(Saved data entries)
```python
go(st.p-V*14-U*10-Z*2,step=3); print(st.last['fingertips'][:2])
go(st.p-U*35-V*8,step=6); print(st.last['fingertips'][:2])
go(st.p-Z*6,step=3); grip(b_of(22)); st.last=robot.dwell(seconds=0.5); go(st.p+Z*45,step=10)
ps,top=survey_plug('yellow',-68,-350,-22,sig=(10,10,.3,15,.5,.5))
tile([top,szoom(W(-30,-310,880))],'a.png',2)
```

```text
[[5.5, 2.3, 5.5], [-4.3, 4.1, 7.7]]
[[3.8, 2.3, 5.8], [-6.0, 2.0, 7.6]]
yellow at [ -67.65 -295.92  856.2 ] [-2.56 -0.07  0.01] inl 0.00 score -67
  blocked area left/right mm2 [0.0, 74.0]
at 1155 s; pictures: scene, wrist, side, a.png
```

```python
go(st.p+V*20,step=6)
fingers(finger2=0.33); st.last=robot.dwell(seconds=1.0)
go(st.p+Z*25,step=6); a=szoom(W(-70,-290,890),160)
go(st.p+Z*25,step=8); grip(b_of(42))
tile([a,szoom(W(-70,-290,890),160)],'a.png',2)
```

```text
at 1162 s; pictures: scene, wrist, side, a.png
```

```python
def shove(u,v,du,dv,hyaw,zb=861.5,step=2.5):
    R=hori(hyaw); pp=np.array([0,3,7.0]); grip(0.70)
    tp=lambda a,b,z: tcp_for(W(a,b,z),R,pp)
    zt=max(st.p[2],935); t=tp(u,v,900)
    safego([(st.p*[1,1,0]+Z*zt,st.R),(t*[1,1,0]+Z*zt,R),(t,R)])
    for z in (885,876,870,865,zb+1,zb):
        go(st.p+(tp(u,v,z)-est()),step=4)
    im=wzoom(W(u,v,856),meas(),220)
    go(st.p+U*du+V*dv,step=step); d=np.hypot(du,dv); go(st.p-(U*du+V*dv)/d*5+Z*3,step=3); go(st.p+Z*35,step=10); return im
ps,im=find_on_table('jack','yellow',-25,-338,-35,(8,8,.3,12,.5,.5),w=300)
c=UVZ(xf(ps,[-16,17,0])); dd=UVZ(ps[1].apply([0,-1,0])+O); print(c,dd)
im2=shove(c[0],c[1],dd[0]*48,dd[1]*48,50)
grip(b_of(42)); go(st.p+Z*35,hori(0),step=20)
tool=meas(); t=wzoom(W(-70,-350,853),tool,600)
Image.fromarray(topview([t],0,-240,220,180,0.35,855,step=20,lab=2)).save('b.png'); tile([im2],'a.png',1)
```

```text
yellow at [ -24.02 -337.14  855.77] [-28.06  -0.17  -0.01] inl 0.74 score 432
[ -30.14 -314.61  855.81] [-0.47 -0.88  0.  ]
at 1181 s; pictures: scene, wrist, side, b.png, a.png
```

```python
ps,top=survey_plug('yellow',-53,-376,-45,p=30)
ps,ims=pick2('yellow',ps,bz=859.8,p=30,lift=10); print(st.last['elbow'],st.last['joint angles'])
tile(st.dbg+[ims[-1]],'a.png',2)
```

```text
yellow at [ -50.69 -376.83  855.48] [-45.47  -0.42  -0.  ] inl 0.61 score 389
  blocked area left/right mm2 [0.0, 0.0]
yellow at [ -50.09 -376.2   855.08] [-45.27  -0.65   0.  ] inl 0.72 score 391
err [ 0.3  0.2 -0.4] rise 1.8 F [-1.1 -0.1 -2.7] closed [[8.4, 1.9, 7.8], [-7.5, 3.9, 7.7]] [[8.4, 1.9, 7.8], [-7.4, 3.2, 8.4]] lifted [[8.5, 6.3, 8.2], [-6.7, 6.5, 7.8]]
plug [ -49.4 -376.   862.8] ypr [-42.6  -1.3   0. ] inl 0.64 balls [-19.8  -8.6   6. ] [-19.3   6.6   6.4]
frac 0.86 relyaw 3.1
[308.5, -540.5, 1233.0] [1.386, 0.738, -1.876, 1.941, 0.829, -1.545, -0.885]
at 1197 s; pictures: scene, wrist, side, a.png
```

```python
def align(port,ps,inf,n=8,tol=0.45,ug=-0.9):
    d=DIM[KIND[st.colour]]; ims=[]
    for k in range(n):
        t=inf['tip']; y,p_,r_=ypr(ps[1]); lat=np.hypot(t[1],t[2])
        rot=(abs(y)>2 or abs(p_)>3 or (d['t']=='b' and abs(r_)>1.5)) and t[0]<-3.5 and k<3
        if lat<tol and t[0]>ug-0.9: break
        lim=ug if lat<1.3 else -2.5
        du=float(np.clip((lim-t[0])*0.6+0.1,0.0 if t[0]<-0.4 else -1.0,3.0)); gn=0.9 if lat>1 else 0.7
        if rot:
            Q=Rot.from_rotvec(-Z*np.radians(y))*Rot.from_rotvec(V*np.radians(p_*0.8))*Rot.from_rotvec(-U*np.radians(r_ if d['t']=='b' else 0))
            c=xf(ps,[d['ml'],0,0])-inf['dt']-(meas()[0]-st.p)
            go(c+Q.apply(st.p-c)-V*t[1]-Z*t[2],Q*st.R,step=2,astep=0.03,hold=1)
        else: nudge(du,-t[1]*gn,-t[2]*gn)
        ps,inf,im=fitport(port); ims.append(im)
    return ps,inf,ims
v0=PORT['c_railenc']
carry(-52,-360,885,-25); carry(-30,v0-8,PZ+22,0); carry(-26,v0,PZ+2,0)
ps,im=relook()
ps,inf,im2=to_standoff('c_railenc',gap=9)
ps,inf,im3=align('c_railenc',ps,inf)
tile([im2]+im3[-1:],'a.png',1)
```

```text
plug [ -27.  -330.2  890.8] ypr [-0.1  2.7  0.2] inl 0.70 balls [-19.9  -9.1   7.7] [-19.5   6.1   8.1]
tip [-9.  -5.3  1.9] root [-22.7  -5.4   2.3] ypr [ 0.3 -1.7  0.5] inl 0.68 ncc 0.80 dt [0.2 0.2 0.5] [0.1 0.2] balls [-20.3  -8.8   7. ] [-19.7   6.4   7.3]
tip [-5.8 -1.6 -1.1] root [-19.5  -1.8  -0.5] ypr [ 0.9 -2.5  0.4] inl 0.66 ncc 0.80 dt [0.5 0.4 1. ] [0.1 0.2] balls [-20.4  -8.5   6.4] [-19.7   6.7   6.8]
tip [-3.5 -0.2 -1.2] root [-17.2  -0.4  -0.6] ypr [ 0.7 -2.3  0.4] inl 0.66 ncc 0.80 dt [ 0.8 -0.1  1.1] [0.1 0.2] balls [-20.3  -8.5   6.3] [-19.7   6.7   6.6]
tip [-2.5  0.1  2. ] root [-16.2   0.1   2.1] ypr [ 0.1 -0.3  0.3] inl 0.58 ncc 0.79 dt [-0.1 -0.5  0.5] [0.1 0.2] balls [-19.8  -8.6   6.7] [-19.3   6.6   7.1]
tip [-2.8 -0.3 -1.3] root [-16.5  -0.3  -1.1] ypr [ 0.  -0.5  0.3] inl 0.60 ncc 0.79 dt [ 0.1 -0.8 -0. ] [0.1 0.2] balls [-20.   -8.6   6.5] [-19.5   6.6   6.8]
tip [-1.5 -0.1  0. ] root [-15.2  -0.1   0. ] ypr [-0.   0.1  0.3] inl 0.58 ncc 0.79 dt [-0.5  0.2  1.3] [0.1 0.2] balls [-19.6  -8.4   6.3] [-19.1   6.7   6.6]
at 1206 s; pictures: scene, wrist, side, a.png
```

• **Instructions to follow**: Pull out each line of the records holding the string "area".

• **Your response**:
  blocked area left/right mm2 [0.0, 74.0]
  blocked area left/right mm2 [0.0, 0.0]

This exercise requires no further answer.